— Вчера вечером, — визгливо продолжал чекист, — Зинаиде Евсеевне принесли уведомление о гибели мужа, Семена Аркадьевича Вилькина, и предписание немедленно освободить занимаемую квартиру. Замечу — власти позаботились о вдове комбрига, не оставили женщину на улице. Бекетовой-Вилькиной выделили койку в Городском общежитии пролетариата, хотя гражданка Бекетова-Вилькина и не имеет места работы. Однако Зинаида Евсеевна проявила себя как чуждый буржуазный элемент — ночью ее взяли при переходе границы. Шофер ваш задержан еще днем и чистосердечно признался, что вы водили с Зинаидой Евсеевной тесную дружбу.
Сердце Генриха тоскливо сжалось, и в голове мелькнула мысль — а ведь он так и не успел посмотреть на абиссинские сокровища!

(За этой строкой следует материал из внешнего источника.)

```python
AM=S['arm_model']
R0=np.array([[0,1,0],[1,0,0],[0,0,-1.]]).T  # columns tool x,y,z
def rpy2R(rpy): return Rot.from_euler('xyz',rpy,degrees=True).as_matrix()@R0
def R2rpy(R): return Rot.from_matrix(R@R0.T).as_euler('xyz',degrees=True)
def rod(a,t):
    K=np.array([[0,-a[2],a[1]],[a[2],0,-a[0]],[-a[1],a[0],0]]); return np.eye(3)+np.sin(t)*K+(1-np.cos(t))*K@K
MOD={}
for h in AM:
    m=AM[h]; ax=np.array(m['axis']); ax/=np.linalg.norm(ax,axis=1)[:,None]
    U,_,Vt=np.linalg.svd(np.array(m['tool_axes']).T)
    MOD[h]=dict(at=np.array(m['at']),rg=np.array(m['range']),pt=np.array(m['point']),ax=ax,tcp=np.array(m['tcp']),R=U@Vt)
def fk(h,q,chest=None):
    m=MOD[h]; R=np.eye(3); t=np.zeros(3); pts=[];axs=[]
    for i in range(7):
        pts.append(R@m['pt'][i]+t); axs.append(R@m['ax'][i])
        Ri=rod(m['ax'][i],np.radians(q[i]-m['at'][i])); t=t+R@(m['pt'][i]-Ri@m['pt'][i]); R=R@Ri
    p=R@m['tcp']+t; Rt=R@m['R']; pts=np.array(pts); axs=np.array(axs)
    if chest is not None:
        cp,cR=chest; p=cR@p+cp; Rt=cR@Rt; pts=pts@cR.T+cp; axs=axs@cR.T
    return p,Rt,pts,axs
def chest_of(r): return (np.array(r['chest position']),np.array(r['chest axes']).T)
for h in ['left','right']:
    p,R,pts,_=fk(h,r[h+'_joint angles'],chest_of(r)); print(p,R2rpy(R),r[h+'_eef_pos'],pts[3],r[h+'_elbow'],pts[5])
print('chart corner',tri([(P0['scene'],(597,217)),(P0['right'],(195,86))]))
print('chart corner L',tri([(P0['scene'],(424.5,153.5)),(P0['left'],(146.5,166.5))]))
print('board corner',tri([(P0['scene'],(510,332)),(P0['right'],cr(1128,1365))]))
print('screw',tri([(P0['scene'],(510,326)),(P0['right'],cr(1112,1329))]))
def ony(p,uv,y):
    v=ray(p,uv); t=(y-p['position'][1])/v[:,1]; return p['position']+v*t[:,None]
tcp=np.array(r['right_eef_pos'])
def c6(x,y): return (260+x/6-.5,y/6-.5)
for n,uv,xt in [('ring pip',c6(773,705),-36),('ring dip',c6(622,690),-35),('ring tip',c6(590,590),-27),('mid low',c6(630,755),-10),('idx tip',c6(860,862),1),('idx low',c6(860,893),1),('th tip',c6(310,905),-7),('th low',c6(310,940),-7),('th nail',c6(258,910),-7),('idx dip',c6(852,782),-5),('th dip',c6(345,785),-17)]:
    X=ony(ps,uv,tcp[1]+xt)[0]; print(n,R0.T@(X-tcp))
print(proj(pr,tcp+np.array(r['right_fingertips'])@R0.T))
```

— Поверьте, товарищ, исключительно по службе за Бекетовой-Вилькиной наблюдал! — торопливо заговорил Штольц. — Работа у меня такая — выявлять дезертиров трудового фронта. Бекетова-Вилькина нигде не работала, да и не собиралась работать. Но она была женой командира Красной Армии, и я не мог ей прямо выдвинуть обвинения в уклонении от общественно полезного труда. Вот я за ней и присматривал. А про инструктаж она клевещет! Не говорил я ей ничего про переход финской границы. Вы сами подумайте — я этнический немец, всей душой преданный революционной России. Я родился в этой стране, здесь же надеюсь умереть. Здесь похоронены отец мой и дед. Я мог сбежать из России тысячу раз, и все-таки я остался. Я воевал с белогвардейскими недобитками, проливал кровь за новую власть и даже удостоился высокого доверия служить в Петрогубмилиции, на должности начальника отдела по борьбе с трудовым дезертирством. Стал бы я портить себе жизнь и инструктировать чужую мне женщину, которую я даже не люблю, по поводу бегства из России?
— Ладно, не суетитесь, — голос следователя сделался мягче, усталые глаза взглянули без злости. — Проверим. Только смотрите, гражданин Штольц! Если что — наказ товарища Ленина мы выполним без промедления — шлепнем вас вместе с гражданкой Бекетовой-Вилькиной без суда и следствия по закону военного времени.
Генриху Штольцу повезло. Его не расстреляли, как грозились, а присудили двадцать пять лет мордовских лагерей.
Санкт-Петербург, наши дни
Я словно только что проснулась, с недоумением оглядывая уютный кабинет и чужую, незнакомую женщину, очень похожую на Жанну. Я видела ее раньше, перед зданием прокуратуры. Это она курила Олегу Ивановичу в лицо.
— Ну здравствуй, Соня, — проговорила женщина. — Я твой доктор, Лада Валерьевна Белоцерковская.
— Зачем мне доктор? — удивилась я. — Разве я больна?
Лада Валерьевна улыбнулась, сделавшись необыкновенно приятной, и тихо ответила:
— Теперь уже нет. Я помогу тебе научиться жить без тех, кого ты любишь и ненавидишь. Расскажи мне, кто обитал в твоей теплой уютной квартирке, защищенной от всех невзгод? Мама?